Hoy, a pesar del goteo de las excarcelaciones al cierre de la primera semana de febrero, la brecha entre la retórica gubernamental y la verificación ciudadana sigue siendo notable, mientras el Ejecutivo anuncia cerca de 895 liberaciones la Organización No Gubernamental Foro Penal mantiene un registro riguroso de 383 excarcelaciones verificadas desde el 8 de enero. Sin embargo, el término sigue siendo relativo, el país cuenta con 687 presos políticos tras las rejas, y quienes han salido tienen medidas cautelares, de un sistema judicial que aún no otorga libertades plenas.
Es así como, la propuesta de Ley de Amnistía que hoy se debate se presenta como un alivio, pero bajo la tutela internacional que hoy vigila nuestra transición, y se asume como un riesgo ético: que la libertad se convierta en ficha de canje. La distinción entre delitos políticos y supuestos “actos de terrorismo” es la gran estafa. No se puede hablar de libertad cuando se pretende mantener inocentes como rehenes para asegurar cuotas de impunidad o levantar sanciones. Si la ley no reconoce que las acusaciones fueron las herramientas de un aparato represivo, la justicia seguirá siendo una parodia. La amnistía tiene que ser absoluta, no negociaciones que se pretenden imponer mientras el mundo observa.
El cierre de El Helicoide debe ir más allá de un acto de relaciones públicas de la administración interina. Si realmente queremos sanar las heridas, ese edificio debe ser un monumento a la memoria, no un centro que pretenda ocultar el dolor bajo capas de pintura. Se tiene prisa por “limpiar la casa” para complacer intereses, pero la paz no se compra con petróleo. La paz se construye cuando el Estado entiende que su fin último es el bien de todos, el cual es inalcanzable mientras la persona humana siga siendo tratada como una mercancía política.

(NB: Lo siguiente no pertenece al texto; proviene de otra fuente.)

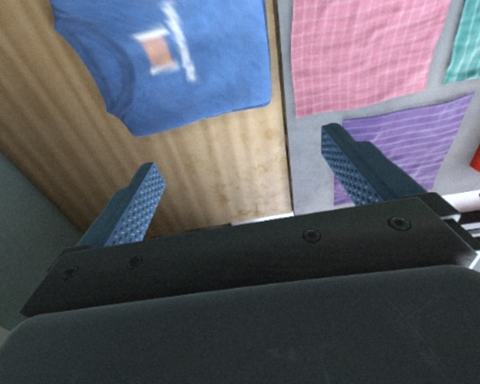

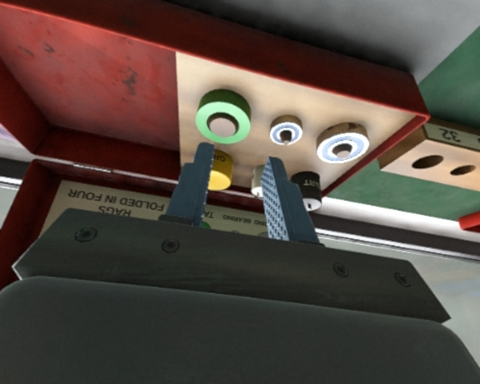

Exigimos la libertad plena, sin grilletes electrónicos ni regímenes de presentación que solo extienden el cautiverio fuera de las celdas. Los venezolanos no queremos limosnas judiciales, exigimos la restitución absoluta de los derechos de todos los perseguidos por razones políticas. Una sociedad que permite que la dignidad de sus ciudadanos sea moneda de cambio en una mesa de diálogo internacional está condenada a repetir sus humillaciones.
La historia de El Helicoide es la historia de nuestras propias ambiciones rotas. No se puede permitir que la solución sea simplemente cambiar el barniz exterior sacrificando una vez más, la verdad en el altar del pragmatismo.